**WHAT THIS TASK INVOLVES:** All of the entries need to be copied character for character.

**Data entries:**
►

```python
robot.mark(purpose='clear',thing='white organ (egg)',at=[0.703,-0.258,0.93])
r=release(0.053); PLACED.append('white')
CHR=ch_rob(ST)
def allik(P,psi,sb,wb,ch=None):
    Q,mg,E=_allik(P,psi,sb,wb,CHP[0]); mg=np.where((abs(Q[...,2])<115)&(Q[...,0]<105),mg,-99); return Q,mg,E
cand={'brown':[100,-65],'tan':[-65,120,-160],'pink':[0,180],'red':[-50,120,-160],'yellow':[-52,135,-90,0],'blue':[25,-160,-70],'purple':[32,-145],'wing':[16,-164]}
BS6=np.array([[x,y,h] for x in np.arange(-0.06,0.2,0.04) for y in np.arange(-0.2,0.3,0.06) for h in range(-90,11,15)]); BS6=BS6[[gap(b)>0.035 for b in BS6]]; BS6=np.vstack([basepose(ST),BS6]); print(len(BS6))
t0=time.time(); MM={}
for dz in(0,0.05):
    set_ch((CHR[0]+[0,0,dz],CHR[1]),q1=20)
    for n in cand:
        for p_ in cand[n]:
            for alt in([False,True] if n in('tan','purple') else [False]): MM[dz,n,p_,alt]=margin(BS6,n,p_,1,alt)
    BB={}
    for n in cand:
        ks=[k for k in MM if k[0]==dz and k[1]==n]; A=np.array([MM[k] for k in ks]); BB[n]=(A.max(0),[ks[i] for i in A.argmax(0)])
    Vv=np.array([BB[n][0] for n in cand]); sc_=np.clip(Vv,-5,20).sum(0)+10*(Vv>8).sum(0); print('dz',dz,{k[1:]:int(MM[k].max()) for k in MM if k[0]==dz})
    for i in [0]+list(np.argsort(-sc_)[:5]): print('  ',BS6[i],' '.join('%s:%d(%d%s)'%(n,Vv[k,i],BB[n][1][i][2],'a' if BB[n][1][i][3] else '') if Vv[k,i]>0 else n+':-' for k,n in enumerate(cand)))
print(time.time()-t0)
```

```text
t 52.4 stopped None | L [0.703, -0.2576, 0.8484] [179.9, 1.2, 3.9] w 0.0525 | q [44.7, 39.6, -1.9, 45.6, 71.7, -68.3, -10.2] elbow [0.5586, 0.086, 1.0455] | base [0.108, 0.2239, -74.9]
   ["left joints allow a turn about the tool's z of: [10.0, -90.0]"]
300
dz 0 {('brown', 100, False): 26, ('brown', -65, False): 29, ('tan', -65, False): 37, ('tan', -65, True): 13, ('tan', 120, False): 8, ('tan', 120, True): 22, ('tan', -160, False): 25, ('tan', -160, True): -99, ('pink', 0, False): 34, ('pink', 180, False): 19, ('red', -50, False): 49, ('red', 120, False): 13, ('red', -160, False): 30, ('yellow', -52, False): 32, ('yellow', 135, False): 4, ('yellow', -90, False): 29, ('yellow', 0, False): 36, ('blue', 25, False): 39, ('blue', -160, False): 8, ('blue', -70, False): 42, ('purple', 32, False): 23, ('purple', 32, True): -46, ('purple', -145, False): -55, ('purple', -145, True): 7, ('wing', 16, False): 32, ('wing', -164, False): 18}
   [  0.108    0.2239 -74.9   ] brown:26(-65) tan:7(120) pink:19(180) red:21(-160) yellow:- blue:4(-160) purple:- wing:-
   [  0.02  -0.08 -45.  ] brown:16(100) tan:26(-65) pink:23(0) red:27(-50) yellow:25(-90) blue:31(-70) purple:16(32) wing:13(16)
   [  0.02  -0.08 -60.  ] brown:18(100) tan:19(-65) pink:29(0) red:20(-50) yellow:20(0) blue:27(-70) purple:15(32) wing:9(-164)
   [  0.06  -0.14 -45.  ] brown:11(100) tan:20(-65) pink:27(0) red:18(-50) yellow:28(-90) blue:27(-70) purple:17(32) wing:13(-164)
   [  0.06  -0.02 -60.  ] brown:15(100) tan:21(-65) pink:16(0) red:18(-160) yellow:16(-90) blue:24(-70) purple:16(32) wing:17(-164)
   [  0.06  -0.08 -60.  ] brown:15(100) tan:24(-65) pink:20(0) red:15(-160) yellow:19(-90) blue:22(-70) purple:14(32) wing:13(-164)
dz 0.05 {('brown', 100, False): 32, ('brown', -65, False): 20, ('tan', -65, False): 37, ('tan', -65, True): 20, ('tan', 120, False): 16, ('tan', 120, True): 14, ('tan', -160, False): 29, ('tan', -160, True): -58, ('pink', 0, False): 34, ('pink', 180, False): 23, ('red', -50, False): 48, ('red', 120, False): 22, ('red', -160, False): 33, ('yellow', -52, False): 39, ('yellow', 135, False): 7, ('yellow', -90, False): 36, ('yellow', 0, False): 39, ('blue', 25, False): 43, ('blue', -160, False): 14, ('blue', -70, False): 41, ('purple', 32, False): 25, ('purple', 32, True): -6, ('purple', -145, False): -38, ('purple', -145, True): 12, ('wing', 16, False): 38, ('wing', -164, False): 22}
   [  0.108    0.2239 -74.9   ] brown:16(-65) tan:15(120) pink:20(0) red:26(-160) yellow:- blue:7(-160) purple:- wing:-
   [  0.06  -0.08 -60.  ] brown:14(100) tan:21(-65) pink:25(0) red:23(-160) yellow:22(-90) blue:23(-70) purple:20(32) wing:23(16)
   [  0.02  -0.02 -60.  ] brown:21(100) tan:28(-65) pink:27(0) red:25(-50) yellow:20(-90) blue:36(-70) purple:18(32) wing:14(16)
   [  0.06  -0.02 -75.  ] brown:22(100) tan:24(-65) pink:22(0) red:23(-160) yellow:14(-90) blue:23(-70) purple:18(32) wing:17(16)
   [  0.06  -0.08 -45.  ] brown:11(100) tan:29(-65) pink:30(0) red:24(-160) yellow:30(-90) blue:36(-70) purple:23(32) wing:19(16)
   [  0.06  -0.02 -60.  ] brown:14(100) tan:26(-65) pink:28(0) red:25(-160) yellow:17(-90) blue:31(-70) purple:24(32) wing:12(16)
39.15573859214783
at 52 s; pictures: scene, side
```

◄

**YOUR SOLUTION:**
```python
robot.mark(purpose='clear',thing='white organ (egg)',at=[0.703,-0.258,0.93])
r=release(0.053); PLACED.append('white')
CHR=ch_rob(ST)
def allik(P,psi,sb,wb,ch=None):
    Q,mg,E=_allik(P,psi,sb,wb,CHP[0]); mg=np.where((abs(Q[...,2])<115)&(Q[...,0]<105),mg,-99); return Q,mg,E
cand={'brown':[100,-65],'tan':[-65,120,-160],'pink':[0,180],'red':[-50,120,-160],'yellow':[-52,135,-90,0],'blue':[25,-160,-70],'purple':[32,-145],'wing':[16,-164]}
BS6=np.array([[x,y,h] for x in np.arange(-0.06,0.2,0.04) for y in np.arange(-0.2,0.3,0.06) for h in range(-90,11,15)]); BS6=BS6[[gap(b)>0.035 for b in BS6]]; BS6=np.vstack([basepose(ST),BS6]); print(len(BS6))
t0=time.time(); MM={}
for dz in(0,0.05):
    set_ch((CHR[0]+[0,0,dz],CHR[1]),q1=20)
    for n in cand:
        for p_ in cand[n]:
            for alt in([False,True] if n in('tan','purple') else [False]): MM[dz,n,p_,alt]=margin(BS6,n,p_,1,alt)
    BB={}
    for n in cand:
        ks=[k for k in MM if k[0]==dz and k[1]==n]; A=np.array([MM[k] for k in ks]); BB[n]=(A.max(0),[ks[i] for i in A.argmax(0)])
    Vv=np.array([BB[n][0] for n in cand]); sc_=np.clip(Vv,-5,20).sum(0)+10*(Vv>8).sum(0); print('dz',dz,{k[1:]:int(MM[k].max()) for k in MM if k[0]==dz})
    for i in [0]+list(np.argsort(-sc_)[:5]): print('  ',BS6[i],' '.join('%s:%d(%d%s)'%(n,Vv[k,i],BB[n][1][i][2],'a' if BB[n][1][i][3] else '') if Vv[k,i]>0 else n+':-' for k,n in enumerate(cand)))
print(time.time()-t0)
```

```text
t 52.4 stopped None | L [0.703, -0.2576, 0.8484] [179.9, 1.2, 3.9] w 0.0525 | q [44.7, 39.6, -1.9, 45.6, 71.7, -68.3, -10.2] elbow [0.5586, 0.086, 1.0455] | base [0.108, 0.2239, -74.9]
   ["left joints allow a turn about the tool's z of: [10.0, -90.0]"]
300
dz 0 {('brown', 100, False): 26, ('brown', -65, False): 29, ('tan', -65, False): 37, ('tan', -65, True): 13, ('tan', 120, False): 8, ('tan', 120, True): 22, ('tan', -160, False): 25, ('tan', -160, True): -99, ('pink', 0, False): 34, ('pink', 180, False): 19, ('red', -50, False): 49, ('red', 120, False): 13, ('red', -160, False): 30, ('yellow', -52, False): 32, ('yellow', 135, False): 4, ('yellow', -90, False): 29, ('yellow', 0, False): 36, ('blue', 25, False): 39, ('blue', -160, False): 8, ('blue', -70, False): 42, ('purple', 32, False): 23, ('purple', 32, True): -46, ('purple', -145, False): -55, ('purple', -145, True): 7, ('wing', 16, False): 32, ('wing', -164, False): 18}
   [  0.108    0.2239 -74.9   ] brown:26(-65) tan:7(120) pink:19(180) red:21(-160) yellow:- blue:4(-160) purple:- wing:-
   [  0.02  -0.08 -45.  ] brown:16(100) tan:26(-65) pink:23(0) red:27(-50) yellow:25(-90) blue:31(-70) purple:16(32) wing:13(16)
   [  0.02  -0.08 -60.  ] brown:18(100) tan:19(-65) pink:29(0) red:20(-50) yellow:20(0) blue:27(-70) purple:15(32) wing:9(-164)
   [  0.06  -0.14 -45.  ] brown:11(100) tan:20(-65) pink:27(0) red:18(-50) yellow:28(-90) blue:27(-70) purple:17(32) wing:13(-164)
   [  0.06  -0.02 -60.  ] brown:15(100) tan:21(-65) pink:16(0) red:18(-160) yellow:16(-90) blue:24(-70) purple:16(32) wing:17(-164)
   [  0.06  -0.08 -60.  ] brown:15(100) tan:24(-65) pink:20(0) red:15(-160) yellow:19(-90) blue:22(-70) purple:14(32) wing:13(-164)
dz 0.05 {('brown', 100, False): 32, ('brown', -65, False): 20, ('tan', -65, False): 37, ('tan', -65, True): 20, ('tan', 120, False): 16, ('tan', 120, True): 14, ('tan', -160, False): 29, ('tan', -160, True): -58, ('pink', 0, False): 34, ('pink', 180, False): 23, ('red', -50, False): 48, ('red', 120, False): 22, ('red', -160, False): 33, ('yellow', -52, False): 39, ('yellow', 135, False): 7, ('yellow', -90, False): 36, ('yellow', 0, False): 39, ('blue', 25, False): 43, ('blue', -160, False): 14, ('blue', -70, False): 41, ('purple', 32, False): 25, ('purple', 32, True): -6, ('purple', -145, False): -38, ('purple', -145, True): 12, ('wing', 16, False): 38, ('wing', -164, False): 22}
   [  0.108    0.2239 -74.9   ] brown:16(-65) tan:15(120) pink:20(0) red:26(-160) yellow:- blue:7(-160) purple:- wing:-
   [  0.06  -0.08 -60.  ] brown:14(100) tan:21(-65) pink:25(0) red:23(-160) yellow:22(-90) blue:23(-70) purple:20(32) wing:23(16)
   [  0.02  -0.02 -60.  ] brown:21(100) tan:28(-65) pink:27(0) red:25(-50) yellow:20(-90) blue:36(-70) purple:18(32) wing:14(16)
   [  0.06  -0.02 -75.  ] brown:22(100) tan:24(-65) pink:22(0) red:23(-160) yellow:14(-90) blue:23(-70) purple:18(32) wing:17(16)
   [  0.06  -0.08 -45.  ] brown:11(100) tan:29(-65) pink:30(0) red:24(-160) yellow:30(-90) blue:36(-70) purple:23(32) wing:19(16)
   [  0.06  -0.02 -60.  ] brown:14(100) tan:26(-65) pink:28(0) red:25(-160) yellow:17(-90) blue:31(-70) purple:24(32) wing:12(16)
39.15573859214783
at 52 s; pictures: scene, side
```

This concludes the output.